Bank of America Chairman and CEO Brian Moynihan is the latest Wall Street figure to warn about the Fed's independence, emphasizing that maintaining the Fed's independence is crucial for the markets.
Moynihan stated on a Sunday program in the United States that if the United States does not have an independent Federal Reserve, the market will punish everyone, and everyone knows this.
The selection process for the successor to the Federal Reserve chairman is currently underway. Current chairman Jerome Powell will leave office in May next year, and US President Trump is conducting extensive interviews for the new chairman, which has sparked widespread concern in the market.
US President Donald Trump said last week that he hopes the next Federal Reserve chairman will maintain low interest rates and will never disagree with him. Since taking office in January, Trump has been pressuring the Fed to lower interest rates to stimulate overall US economic growth.
The high-profile Federal Reserve
The new chairman will likely be chosen from two candidates: former Federal Reserve Governor Kevin Warsh and National Economic Council Director Kevin Hassett. Warsh has been a critic of the Fed and is seen as a leading figure who will lower interest rates in the near term; Hassett is a staunch supporter of Trump’s economic agenda, which means he is also inclined to push for the Fed’s easing policy.
For Moynihan, Trump's appointment of a new Federal Reserve chairman is nothing new; US presidents typically appoint people they trust to the position. However, in his view, the problem lies in the fact that the Federal Reserve is already under too much public scrutiny.
Moynihan stated that people are too obsessed with the Federal Reserve. The United States is a private sector-driven country, with entrepreneurs, doctors, lawyers, and people from all walks of life driving economic development.
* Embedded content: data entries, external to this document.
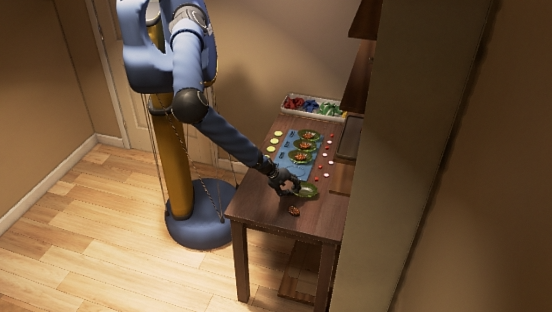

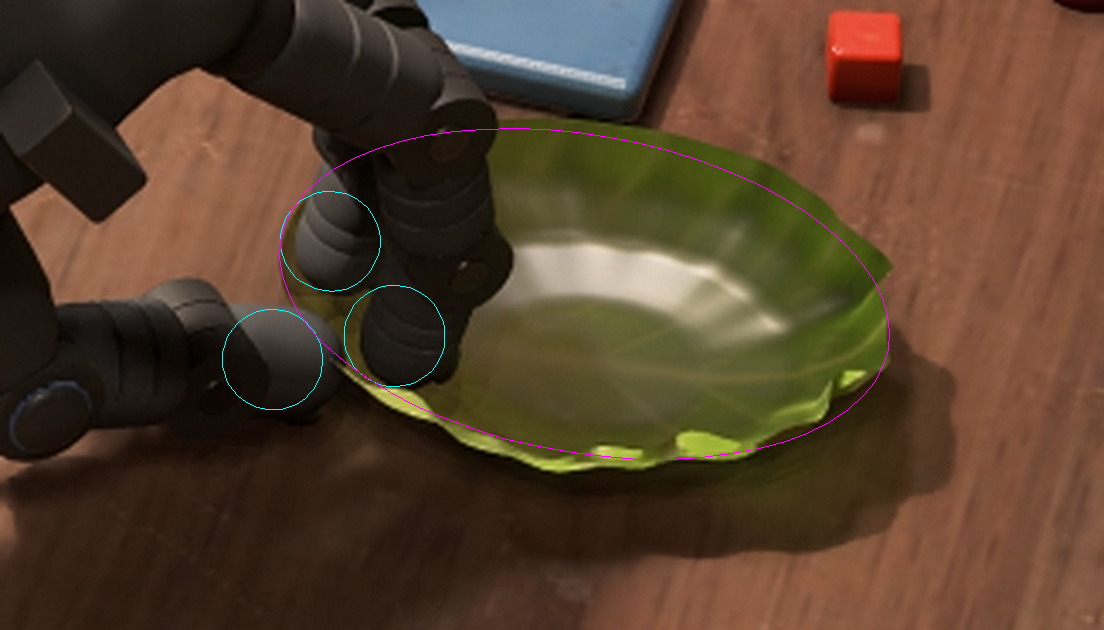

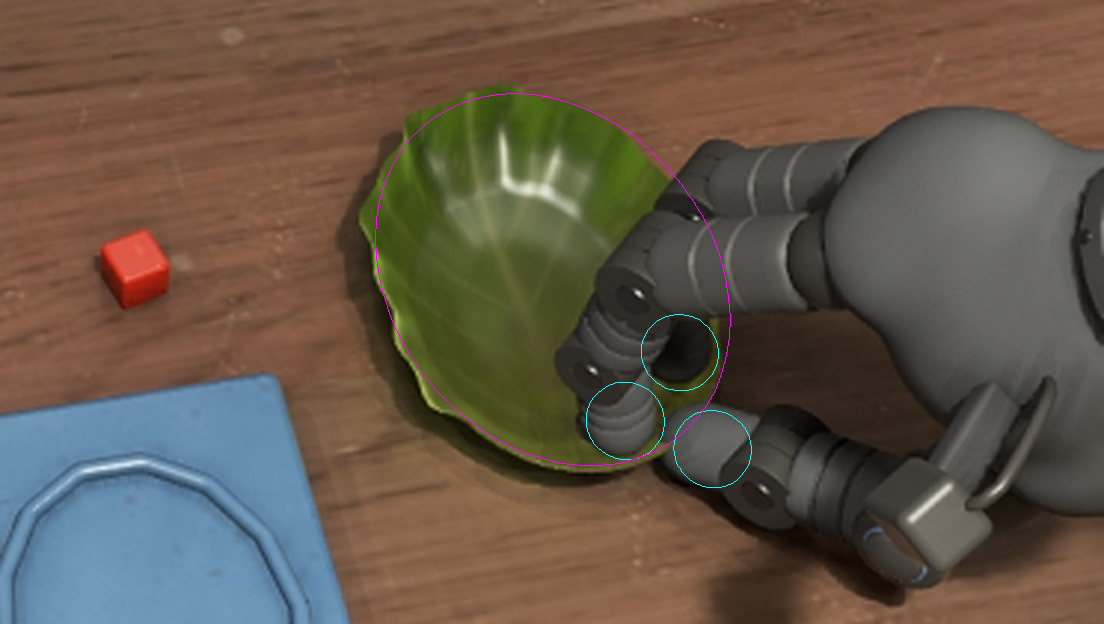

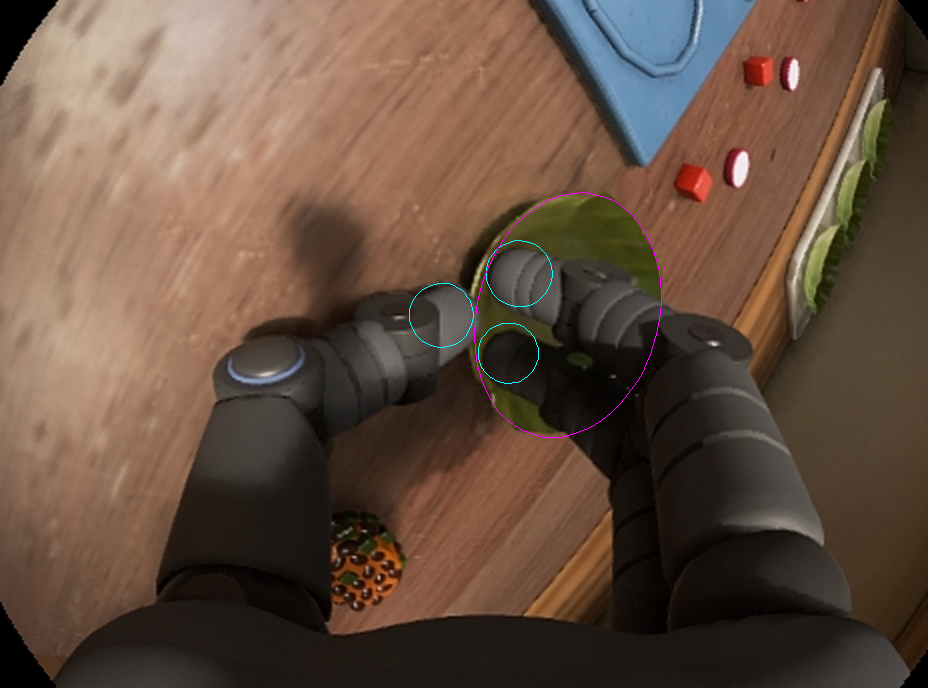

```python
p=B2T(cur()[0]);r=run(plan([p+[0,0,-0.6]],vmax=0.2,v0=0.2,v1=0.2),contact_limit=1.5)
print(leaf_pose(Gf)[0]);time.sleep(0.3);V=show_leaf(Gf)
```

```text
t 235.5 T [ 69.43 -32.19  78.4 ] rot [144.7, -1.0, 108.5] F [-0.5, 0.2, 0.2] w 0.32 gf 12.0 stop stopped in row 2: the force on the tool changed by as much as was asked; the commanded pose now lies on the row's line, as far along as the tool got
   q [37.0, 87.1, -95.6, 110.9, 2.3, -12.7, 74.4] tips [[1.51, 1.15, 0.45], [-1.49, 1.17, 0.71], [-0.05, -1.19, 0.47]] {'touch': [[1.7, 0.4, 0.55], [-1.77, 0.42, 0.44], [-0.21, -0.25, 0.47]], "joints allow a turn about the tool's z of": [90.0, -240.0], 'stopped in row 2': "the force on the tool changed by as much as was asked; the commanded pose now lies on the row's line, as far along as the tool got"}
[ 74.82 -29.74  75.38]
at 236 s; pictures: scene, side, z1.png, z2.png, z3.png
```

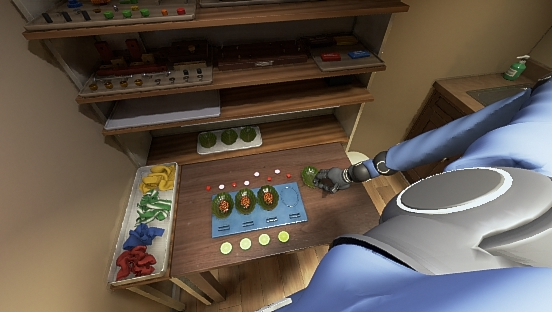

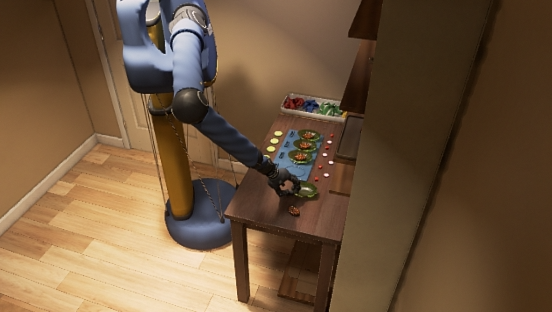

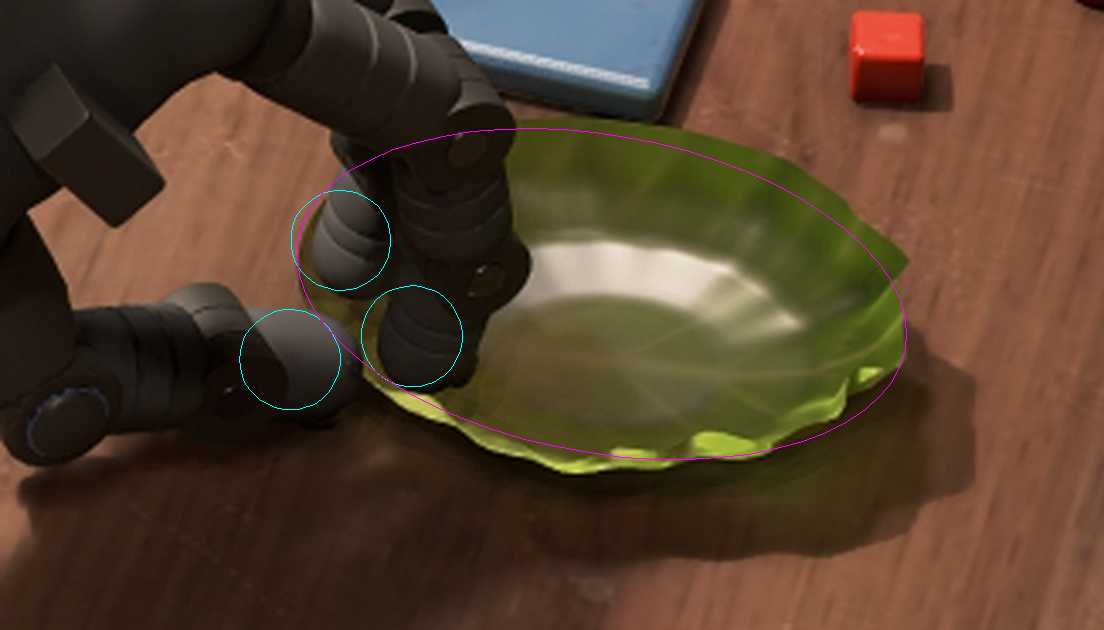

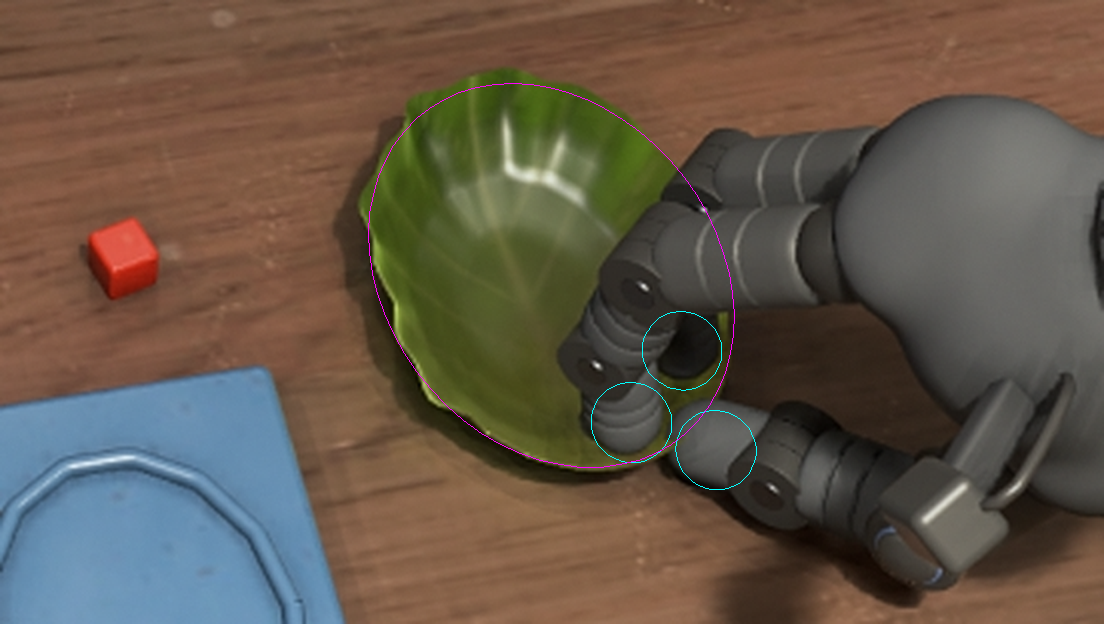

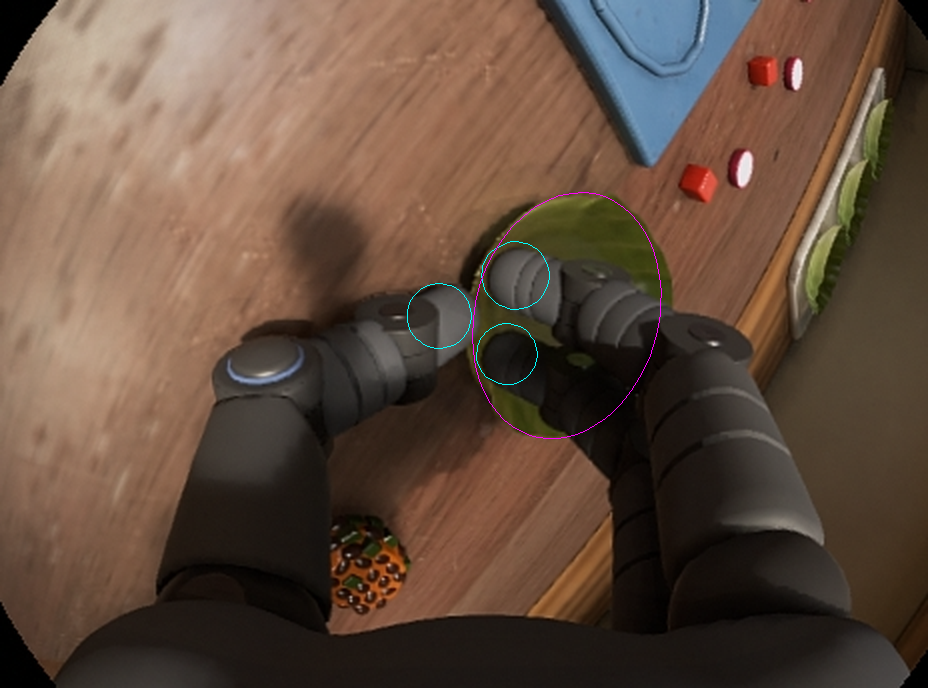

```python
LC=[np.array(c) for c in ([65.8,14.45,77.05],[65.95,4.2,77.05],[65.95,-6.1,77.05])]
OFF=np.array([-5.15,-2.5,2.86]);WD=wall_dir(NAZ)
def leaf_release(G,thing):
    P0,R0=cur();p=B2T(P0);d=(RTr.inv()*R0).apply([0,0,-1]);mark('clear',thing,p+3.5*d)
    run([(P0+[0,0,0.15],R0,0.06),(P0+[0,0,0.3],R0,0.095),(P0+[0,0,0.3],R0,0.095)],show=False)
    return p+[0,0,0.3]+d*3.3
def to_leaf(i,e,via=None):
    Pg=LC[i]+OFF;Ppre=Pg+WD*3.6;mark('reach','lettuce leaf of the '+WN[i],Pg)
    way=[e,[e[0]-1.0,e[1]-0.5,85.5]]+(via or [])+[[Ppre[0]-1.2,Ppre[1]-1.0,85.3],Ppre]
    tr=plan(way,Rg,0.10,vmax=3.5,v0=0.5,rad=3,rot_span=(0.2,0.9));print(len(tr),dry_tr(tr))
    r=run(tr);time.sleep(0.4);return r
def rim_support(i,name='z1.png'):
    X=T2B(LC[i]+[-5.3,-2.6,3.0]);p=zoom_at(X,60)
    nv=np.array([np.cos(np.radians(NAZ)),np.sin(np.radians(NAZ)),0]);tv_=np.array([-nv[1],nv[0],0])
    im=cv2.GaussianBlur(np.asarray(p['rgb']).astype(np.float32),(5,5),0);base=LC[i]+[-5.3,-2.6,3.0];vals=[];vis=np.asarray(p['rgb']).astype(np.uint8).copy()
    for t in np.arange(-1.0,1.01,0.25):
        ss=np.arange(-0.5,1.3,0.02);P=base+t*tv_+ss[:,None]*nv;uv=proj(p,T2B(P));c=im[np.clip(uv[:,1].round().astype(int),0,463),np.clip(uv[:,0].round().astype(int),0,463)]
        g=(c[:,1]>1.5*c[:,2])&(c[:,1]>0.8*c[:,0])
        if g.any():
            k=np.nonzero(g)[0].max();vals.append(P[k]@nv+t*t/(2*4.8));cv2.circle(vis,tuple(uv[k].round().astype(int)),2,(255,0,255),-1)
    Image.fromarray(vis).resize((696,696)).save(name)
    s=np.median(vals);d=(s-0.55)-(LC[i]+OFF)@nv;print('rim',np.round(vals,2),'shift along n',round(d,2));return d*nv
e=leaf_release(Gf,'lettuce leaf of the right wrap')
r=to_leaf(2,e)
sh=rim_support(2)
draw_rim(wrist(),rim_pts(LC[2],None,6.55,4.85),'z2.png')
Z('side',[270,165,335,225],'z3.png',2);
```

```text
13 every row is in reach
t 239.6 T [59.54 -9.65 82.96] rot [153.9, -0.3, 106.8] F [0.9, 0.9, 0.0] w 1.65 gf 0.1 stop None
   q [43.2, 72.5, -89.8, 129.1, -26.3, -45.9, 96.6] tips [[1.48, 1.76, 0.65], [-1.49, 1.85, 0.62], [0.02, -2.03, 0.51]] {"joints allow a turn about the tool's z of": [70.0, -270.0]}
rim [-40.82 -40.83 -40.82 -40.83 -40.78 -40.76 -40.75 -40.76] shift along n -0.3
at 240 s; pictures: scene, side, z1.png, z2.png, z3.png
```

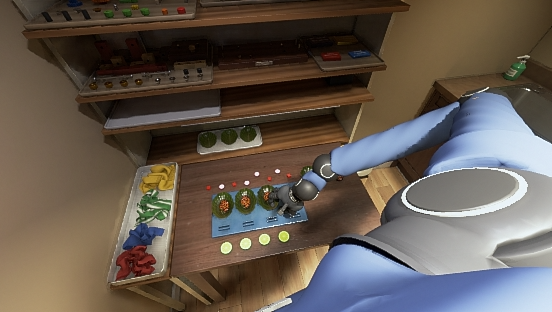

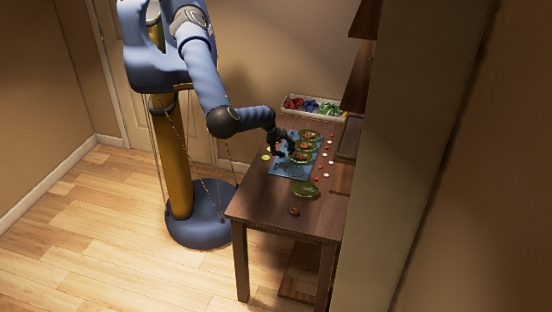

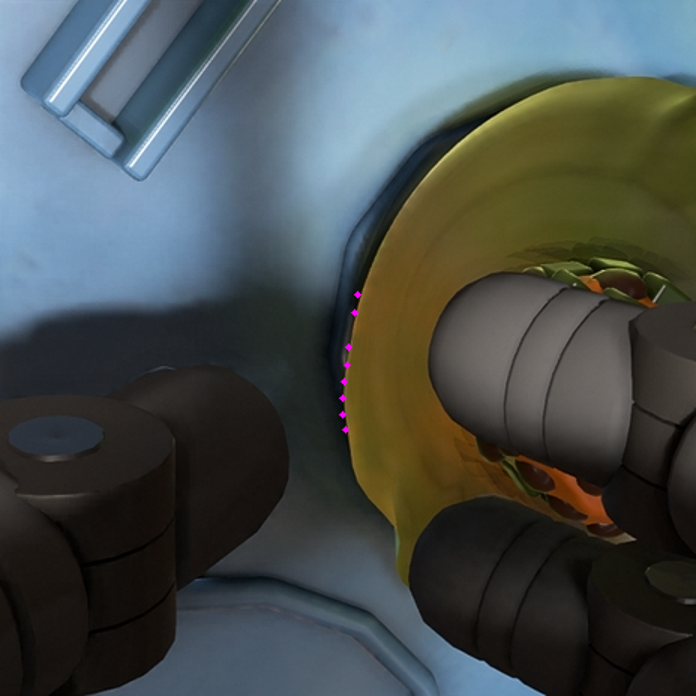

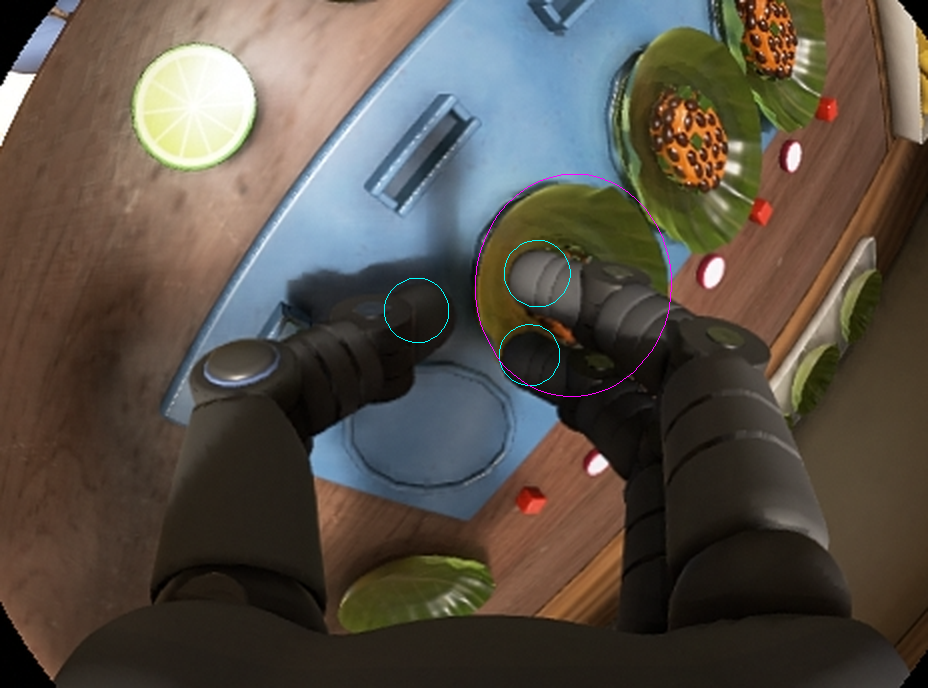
If people believe that the US economy can be maintained simply by the Federal Reserve raising or lowering interest rates, then the US economy is clearly off track.
He emphasized that the Federal Reserve has played an important role in stabilizing the economy, but this is what they should do because the institution is the lender of last resort for the United States, and the general public should not actually know about the existence of the Federal Reserve.
Besides questions related to the Federal Reserve, Moynihan also discussed the pros and cons of lowering interest rates. He does not want US mortgage rates to return to the low level of 3%, as this is detrimental to US economic growth and may only be offsetting the effects of a recession. However, many on Wall Street believe that the federal funds rate will fall to a low of 3%, while long-term interest rates will remain between 4% and 4.5%.
From this perspective, Moynihan does not agree with the Trump administration's argument that lowering interest rates can stimulate US economic growth.